Un style et une langue qui cherchent à établir une conversation intuitu personae
Pour personnaliser leur offre, les marques se doivent d'éviter un dialogue indistinct. Chez Total Direct Energie, on interpelle personnellement le client et on le pousse à converser: "avec l'Appli de Total Direct Energie, discutez avec votre conseiller via messagerie instantanée!", "échangez avec nous sur vos usages pour faire vivre les projets énergie dont vous rêvez".
Sur Instagram, Aime Skincare invite sa communauté à échanger et, en période de confinement, vient solliciter l'avis de ses clients: "quels contenus aimeriez-vous avoir cette semaine?".
Une langue de la relation qui incite à faire revenir le client et installe une relation sur la durée
Faire sentir au client que l'on désire le revoir est primordial pour fidéliser et installer une relation de confiance dans le temps.
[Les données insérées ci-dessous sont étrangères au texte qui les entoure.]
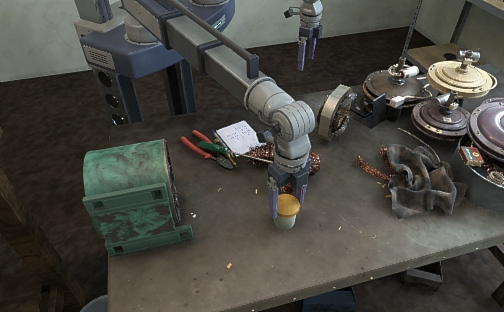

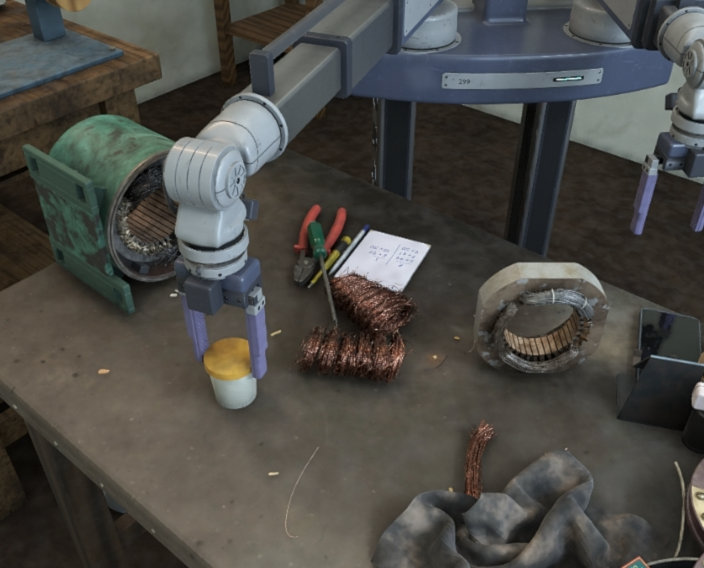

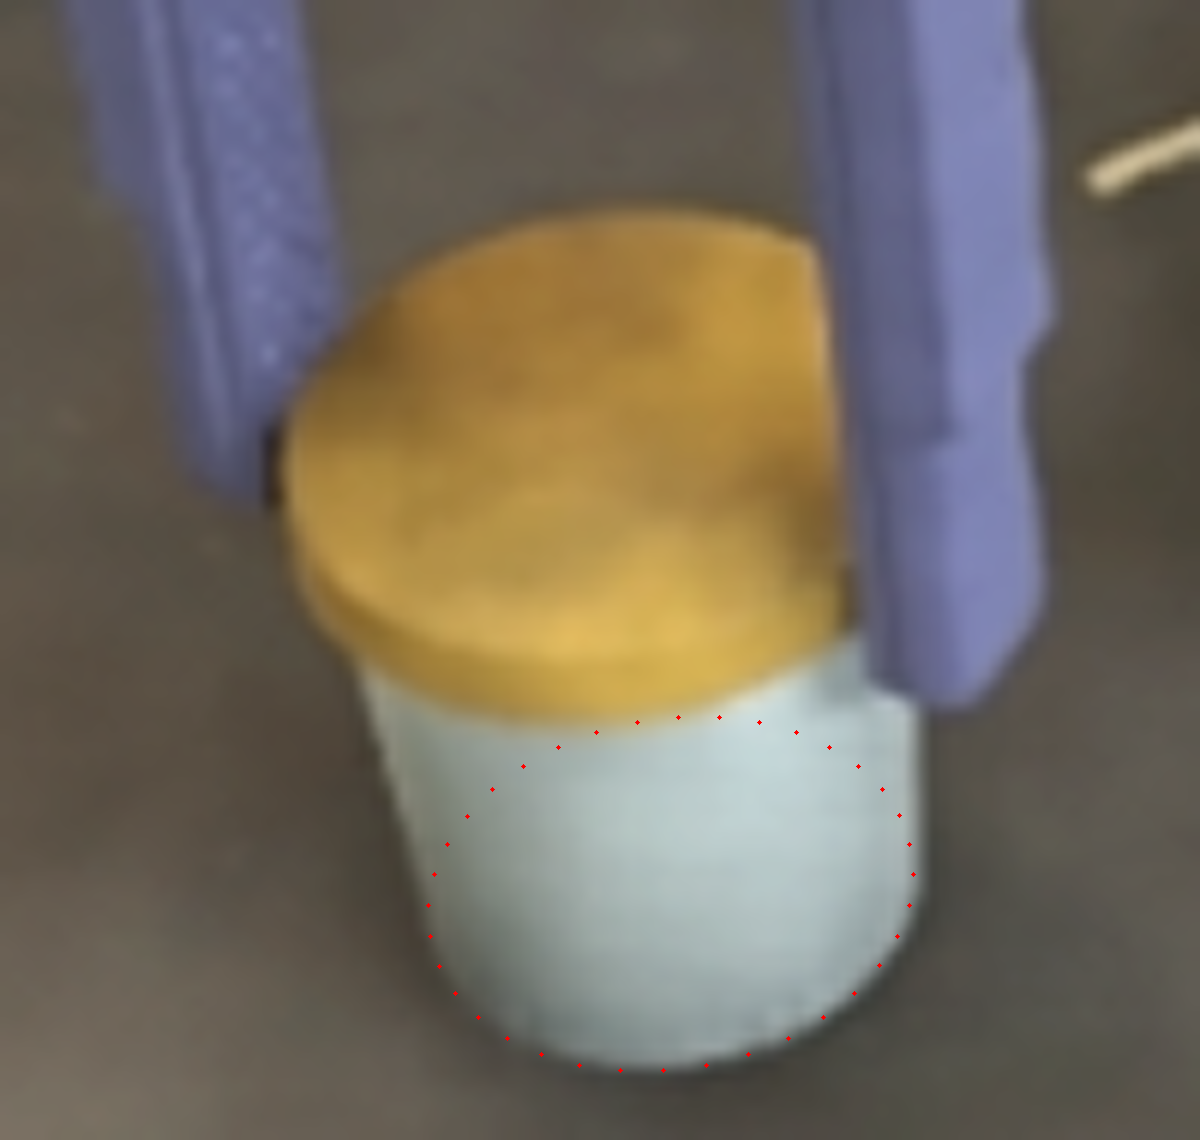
Certaines marques montrent au travers de leur langue le soin qu'elles apportent à la relation créée sur la durée. Gucci n'hésite pas à faire savoir: "nous restons à votre disposition pour toute aide supplémentaire". Mustela propose pendant le confinement des séances de yoga et encourage ses clientes: "nous avons hâte de vous y retrouver". L'horloger Patek Philippe veut, quant à lui, instaurer une relation qui dure sur plusieurs générations. Sa baseline, "Jamais vous ne posséderez complètement une Patek Philippe. Vous en serez juste le gardien pour les générations futures", laisse sous-entendre que la marque accompagne le client de génération en génération.
Mais dans l'ensemble, peu d'expressions et de tournures viennent signer la langue. Peu de phrases montrent que les marques cultivent une relation attentionnée sur le long cours. Il y a de simples essais. Les formules de civilité sont souvent absentes, la relation s'ouvre mais n'est pas entretenue, où sont les phrases telles que "nous espérons vous revoir", "à bientôt" ou encore "avec joie, à votre service"?
A la recherche d'un ton de marque
Quant à la cohérence et la signature de leur langage, les marques commencent simplement à évoluer. Revolut sait l'utilité d'avoir un ton et affirme sur son blog: "le ton de marque est là pour aider à ce que lorsqu'un consommateur rencontre une marque, on s'adresse à lui sur un ton qu'il puisse reconnaître et avec lequel il se sent en confiance".
Il est rare de trouver une unité de ton sur l'ensemble du langage de la marque. Picard surgelés trouve par moment le ton juste, mais ne réussit pas à l'installer dans toutes les occasions de relation avec son client. Complice lorsque la marque partage une recette ou présente son nouveau catalogue de produits - "on ressert qui?" -, le ton devient neutre, voire distant quand Picard aborde les sujets de santé et de nutrition- "une veille permanente des risques liés aux zones de production".
Des accroches pour un début de signature sémantique
On trouve des expressions et des phrases courtes qui signent ponctuellement le langage, mais cela ne construit pas une charte sémantique. Le verbal branding dont on nous parle tant n'a pas encore pris beaucoup d'ampleur. Et si ces phrases d'accroche viennent capter l'attention et donner le ton comme le "c'est pas Versailles ici" de Total Direct Energie ou les phrases de Picard telle: "nous déposons vos courses au pied de votre congélateur", tout n'est pas encore relié, ni constant, dans ce ton créé. Il faudrait que les marques possèdent des "newsrooms", des chaînes d'organisation éditoriale et des écoles internes de langage.
Si les marques trouvent des modes de personnalisation judicieux, le langage qui les incarne n'est pas encore à la hauteur. Les marques peinent à caractériser un ton qui signerait leur offre.
Jeanne Bordeau est présidente de l'Institut de la qualité de l'expression.
Extrait de l'étude de l'Institut de la qualité de l'expression, "Le quotient d'attractivité de l'expérience client", parue fin mai.